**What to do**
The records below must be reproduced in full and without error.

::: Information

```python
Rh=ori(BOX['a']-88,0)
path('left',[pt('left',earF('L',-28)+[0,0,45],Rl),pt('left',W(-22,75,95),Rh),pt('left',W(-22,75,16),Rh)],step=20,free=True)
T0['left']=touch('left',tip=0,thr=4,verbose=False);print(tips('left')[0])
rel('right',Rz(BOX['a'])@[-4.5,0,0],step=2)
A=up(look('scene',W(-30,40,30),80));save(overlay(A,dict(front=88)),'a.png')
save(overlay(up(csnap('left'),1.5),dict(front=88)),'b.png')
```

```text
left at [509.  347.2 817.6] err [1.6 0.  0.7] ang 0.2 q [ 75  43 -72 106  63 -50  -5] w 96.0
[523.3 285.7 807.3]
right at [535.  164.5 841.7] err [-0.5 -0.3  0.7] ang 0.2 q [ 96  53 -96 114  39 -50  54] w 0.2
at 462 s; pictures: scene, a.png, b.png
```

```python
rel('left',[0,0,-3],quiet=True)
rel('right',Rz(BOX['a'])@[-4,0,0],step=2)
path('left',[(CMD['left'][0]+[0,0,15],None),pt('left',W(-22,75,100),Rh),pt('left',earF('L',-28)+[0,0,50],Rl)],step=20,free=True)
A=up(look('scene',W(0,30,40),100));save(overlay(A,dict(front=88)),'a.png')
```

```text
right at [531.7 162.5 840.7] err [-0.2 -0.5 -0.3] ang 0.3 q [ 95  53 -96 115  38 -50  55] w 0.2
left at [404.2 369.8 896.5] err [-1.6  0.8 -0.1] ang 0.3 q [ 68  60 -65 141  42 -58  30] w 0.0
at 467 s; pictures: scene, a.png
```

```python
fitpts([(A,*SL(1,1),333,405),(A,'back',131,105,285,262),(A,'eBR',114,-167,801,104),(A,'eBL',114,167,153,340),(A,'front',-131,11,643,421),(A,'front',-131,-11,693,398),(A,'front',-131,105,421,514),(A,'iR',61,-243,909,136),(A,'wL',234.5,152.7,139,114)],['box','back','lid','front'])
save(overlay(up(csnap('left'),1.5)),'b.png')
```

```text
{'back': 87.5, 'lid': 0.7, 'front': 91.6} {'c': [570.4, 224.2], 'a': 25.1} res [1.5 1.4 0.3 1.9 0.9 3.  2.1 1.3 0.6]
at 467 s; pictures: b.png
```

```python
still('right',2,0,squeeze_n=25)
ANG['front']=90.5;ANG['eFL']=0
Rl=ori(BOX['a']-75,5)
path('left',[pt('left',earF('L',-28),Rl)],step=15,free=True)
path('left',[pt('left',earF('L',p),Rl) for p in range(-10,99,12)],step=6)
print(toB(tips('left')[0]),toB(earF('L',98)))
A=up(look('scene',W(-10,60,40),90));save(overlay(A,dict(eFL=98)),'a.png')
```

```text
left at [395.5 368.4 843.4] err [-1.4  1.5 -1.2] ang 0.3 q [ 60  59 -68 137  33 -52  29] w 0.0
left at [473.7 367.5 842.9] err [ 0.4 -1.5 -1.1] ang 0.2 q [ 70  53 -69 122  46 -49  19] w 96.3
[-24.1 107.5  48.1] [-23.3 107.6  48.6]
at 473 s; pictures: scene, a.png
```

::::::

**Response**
```python
Rh=ori(BOX['a']-88,0)
path('left',[pt('left',earF('L',-28)+[0,0,45],Rl),pt('left',W(-22,75,95),Rh),pt('left',W(-22,75,16),Rh)],step=20,free=True)
T0['left']=touch('left',tip=0,thr=4,verbose=False);print(tips('left')[0])
rel('right',Rz(BOX['a'])@[-4.5,0,0],step=2)
A=up(look('scene',W(-30,40,30),80));save(overlay(A,dict(front=88)),'a.png')
save(overlay(up(csnap('left'),1.5),dict(front=88)),'b.png')
```

```text
left at [509.  347.2 817.6] err [1.6 0.  0.7] ang 0.2 q [ 75  43 -72 106  63 -50  -5] w 96.0
[523.3 285.7 807.3]
right at [535.  164.5 841.7] err [-0.5 -0.3  0.7] ang 0.2 q [ 96  53 -96 114  39 -50  54] w 0.2
at 462 s; pictures: scene, a.png, b.png
```

```python
rel('left',[0,0,-3],quiet=True)
rel('right',Rz(BOX['a'])@[-4,0,0],step=2)
path('left',[(CMD['left'][0]+[0,0,15],None),pt('left',W(-22,75,100),Rh),pt('left',earF('L',-28)+[0,0,50],Rl)],step=20,free=True)
A=up(look('scene',W(0,30,40),100));save(overlay(A,dict(front=88)),'a.png')
```

```text
right at [531.7 162.5 840.7] err [-0.2 -0.5 -0.3] ang 0.3 q [ 95  53 -96 115  38 -50  55] w 0.2
left at [404.2 369.8 896.5] err [-1.6  0.8 -0.1] ang 0.3 q [ 68  60 -65 141  42 -58  30] w 0.0
at 467 s; pictures: scene, a.png
```

```python
fitpts([(A,*SL(1,1),333,405),(A,'back',131,105,285,262),(A,'eBR',114,-167,801,104),(A,'eBL',114,167,153,340),(A,'front',-131,11,643,421),(A,'front',-131,-11,693,398),(A,'front',-131,105,421,514),(A,'iR',61,-243,909,136),(A,'wL',234.5,152.7,139,114)],['box','back','lid','front'])
save(overlay(up(csnap('left'),1.5)),'b.png')
```

```text
{'back': 87.5, 'lid': 0.7, 'front': 91.6} {'c': [570.4, 224.2], 'a': 25.1} res [1.5 1.4 0.3 1.9 0.9 3.  2.1 1.3 0.6]
at 467 s; pictures: b.png
```

```python
still('right',2,0,squeeze_n=25)
ANG['front']=90.5;ANG['eFL']=0
Rl=ori(BOX['a']-75,5)
path('left',[pt('left',earF('L',-28),Rl)],step=15,free=True)
path('left',[pt('left',earF('L',p),Rl) for p in range(-10,99,12)],step=6)
print(toB(tips('left')[0]),toB(earF('L',98)))
A=up(look('scene',W(-10,60,40),90));save(overlay(A,dict(eFL=98)),'a.png')
```

```text
left at [395.5 368.4 843.4] err [-1.4  1.5 -1.2] ang 0.3 q [ 60  59 -68 137  33 -52  29] w 0.0
left at [473.7 367.5 842.9] err [ 0.4 -1.5 -1.1] ang 0.2 q [ 70  53 -69 122  46 -49  19] w 96.3
[-24.1 107.5  48.1] [-23.3 107.6  48.6]
at 473 s; pictures: scene, a.png
```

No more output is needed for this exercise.